The people I have spoken to are very angry. They are heavily in ‘victim’ mode and are just observing consumerism dangled in the their faces (the haves and the have nots). They constantly hear and see and perceive corruption, greed, abuse of power and have just lost faith. Austerity and deficits mean nothing to them it just means they pay a heavier price. So in the end when faced by what John describes they are going to be compelled to grab what they can. Ultimately, I don’t think there is a policy response as how can you legislate for good versus bad. Its the old saying of actions speak louder than words and shadow of the leader. What we need is a clear vision for our society and the values articulated. Then we need people who are in leading positions to start to show the way. But from football to banking, politics to media, those that can afford to have holidays to those who cant, health inequalities to etc etc etc – its a huge challenge…”

Behind the Griffin door


“The two pillars of ‘political correctness’ are wilful ignorance and a steadfast refusal to face the truth”

George Macdonald

It has been fascinating to watch Griffin’s odious performance on BBC Question Time and then to listen to the phone debates, read the web commentaries and the newspaper columnists.  The problem is I think most people just can’t get their head around why this vile man and his BNP buddies are becoming so successful.

Bodyproject believes there are seven rules of communication and rule two is that of the rule of opposites.  I call it the “Lennon and McCartney’ rule.  In other words that extremes and opposites are powerful communication propositions but that effective communication takes place somewhere when the two combine.  Lennon and McCartney are fine artists in their own rights but very different and yet put them together and arguably you have the best song writing partnership that has ever existed.  Equally the case when we communicate that take two extremes and reconcile them and then you have true effective communication.

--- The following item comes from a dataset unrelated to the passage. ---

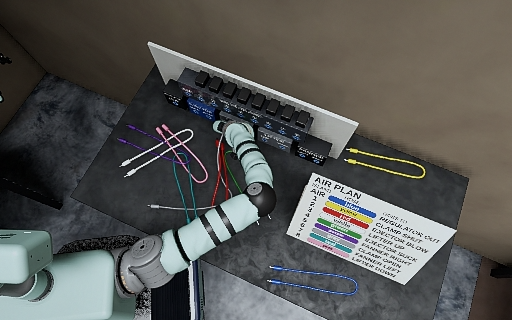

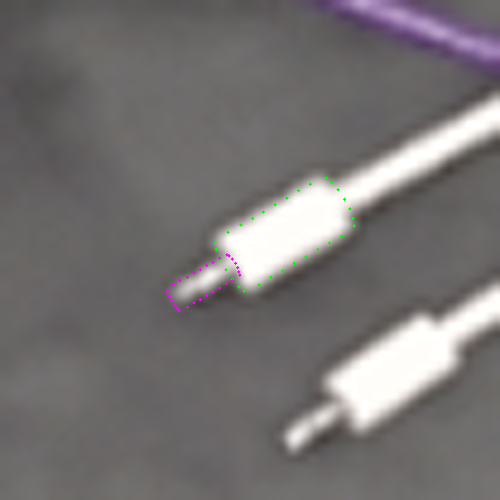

The commentators views that the BNP are successful as they play on people’s fears or that somehow we are a nation of racist, homophobic idiots is plain wrong.  The BNP have managed, however outrageous we find it, to create a dialogue that resonates with a large group of people.  And not one of the mainstream parties or the liberal types that adorned the BBC audience has grasped that and is tackling it.

The fact is a multi-cultured society is difficult to achieve as it takes the rule of opposites and tries to apply it at all levels.  A woman in the Question Time audience said she shuddered when Jack Straw used the term Afro Caribbean rather than African Caribbean.  And herein lies the problem.  We have become so ‘politically correct’ that we shudder at such terminology and what we have done is drive the ‘anti’ view underground.  Watch any sitcom from the seventies to see what I mean.  Whilst I am not advocating we return to such days, I do believe what we have effectively done is played into the hands of the BNP in our mistaken belief that we have a tolerant, diverse and multi-cultural society.  We don’t, it is just no longer on the surface.

It is a problem that needs to be addressed but our society is risk averse, litigious and inherently unable to even use the language to have the debate for fear of vilification – just look at what happened to the Strictly Come Dancing star when he let an unspoken word slip out.  I fear that we may no longer be able to confront the issues that lie behind the BNP’s support.  It will need to take a really brave approach to social marketing but just look at the National Centre for Social Marketing’s website and you will realise that we have little chance.  Their use of photography to try and represent multi culture is so politically correct it is in danger of going the other way by using glamorous models to portray older people, different sexes, people with disabilities, ethnic groupings. And if the NCSM is so running scared, then what hope have we got to use social marketing to take on and defeat the BNP?